Расправив плечи, Сергей скромно кивнул.
– Некоторым образом, да. Наслышан о красоте гатчинских мест и выбрался к вам на этюды. Буду рисовать парки, здания, людей… Хотите, вас нарисую?
Последние слова вырвались как-то сами собой, и Сергей невольно покраснел, однако девушка лишь улыбнулась.
– Спасибо, конечно, только что во мне интересного? Вы лучше бабушку нарисуйте. Ей уже пятьдесят два года, а ее ни разу никто не рисовал, – добавила она, доверительно понизив голос.
Сергей подумал, что замена неравноценная, и если Авдотья Семеновна прожила без собственного портрета полвека, то прекрасно обойдется без него и впредь. Однако вынужден был пообещать, что нарисует. С этой девушкой хотелось соглашаться во всем.
Настенька удалилась, оставив Белозерову полный разброд в мыслях. Дедуктировать совершенно расхотелось. Однако, возвращаясь к делу, надо было встретиться с Болотиным и обсудить версию об отравлениях.

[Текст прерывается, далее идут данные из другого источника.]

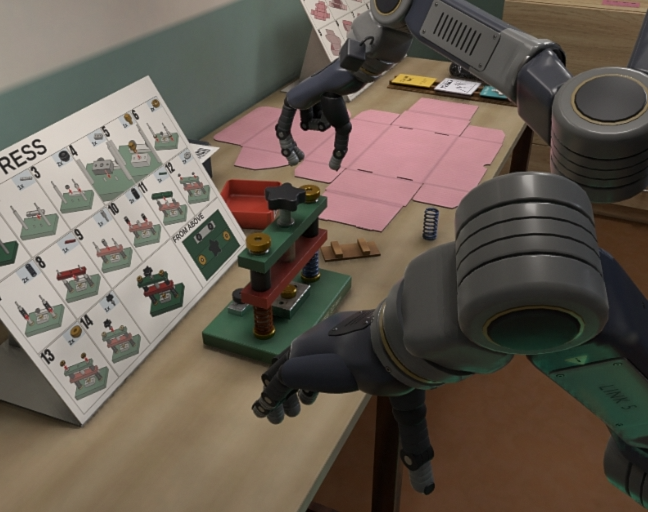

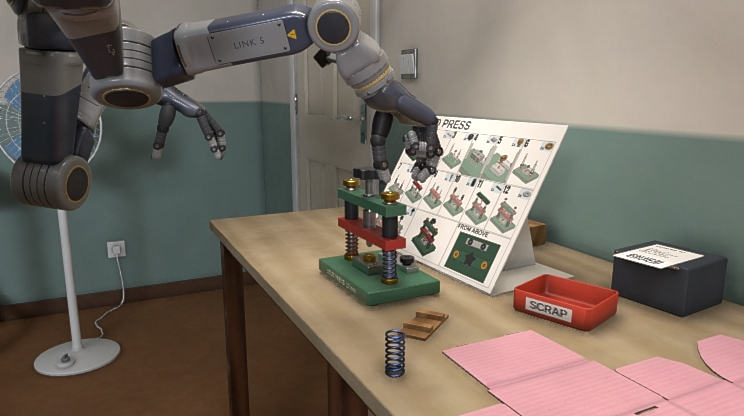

Накануне, обедая с подполковником, они договорились о способе связи. Проще всего, конечно, было бы дойти до почтового отделения и телефонировать во дворец. Однако на весь город насчитывалось едва ли три десятка номеров, так что факт разговора заезжего художника с помощником дворцового коменданта неминуемо стал бы известным и мог вызвать к Сергею досужий интерес. Поэтому Болотин предложил иной способ. На Бомбардирской улице держал табачную лавку отставной унтер Гриценко, которому подполковник доверял. Одинокий отставник частенько навещал товарищей по службе, и в караульные помещения по старой памяти его беспрепятственно пускали. Таким образом, передать Болотину от Сергея записку или что-нибудь на словах через Гриценко было нетрудно. Для экстренной же связи, если вдруг понадобится, договорились использовать телеграммы с любым нейтральным содержанием, благо почта в Гатчине работала исправно.
Гриценко оказался пожилым кряжистым малороссом с вислыми усами и крупным носом в красных прожилках, указывающих на пристрастие бывшего унтера к горячительным напиткам. В лавке было безлюдно. Представившись, Сергей спросил папиросы «Дюшес» и передал для Болотина записку с просьбой завтра вместе пообедать в трактире Варгина. Сегодняшний день он решил посвятить знакомству с городом и живописи.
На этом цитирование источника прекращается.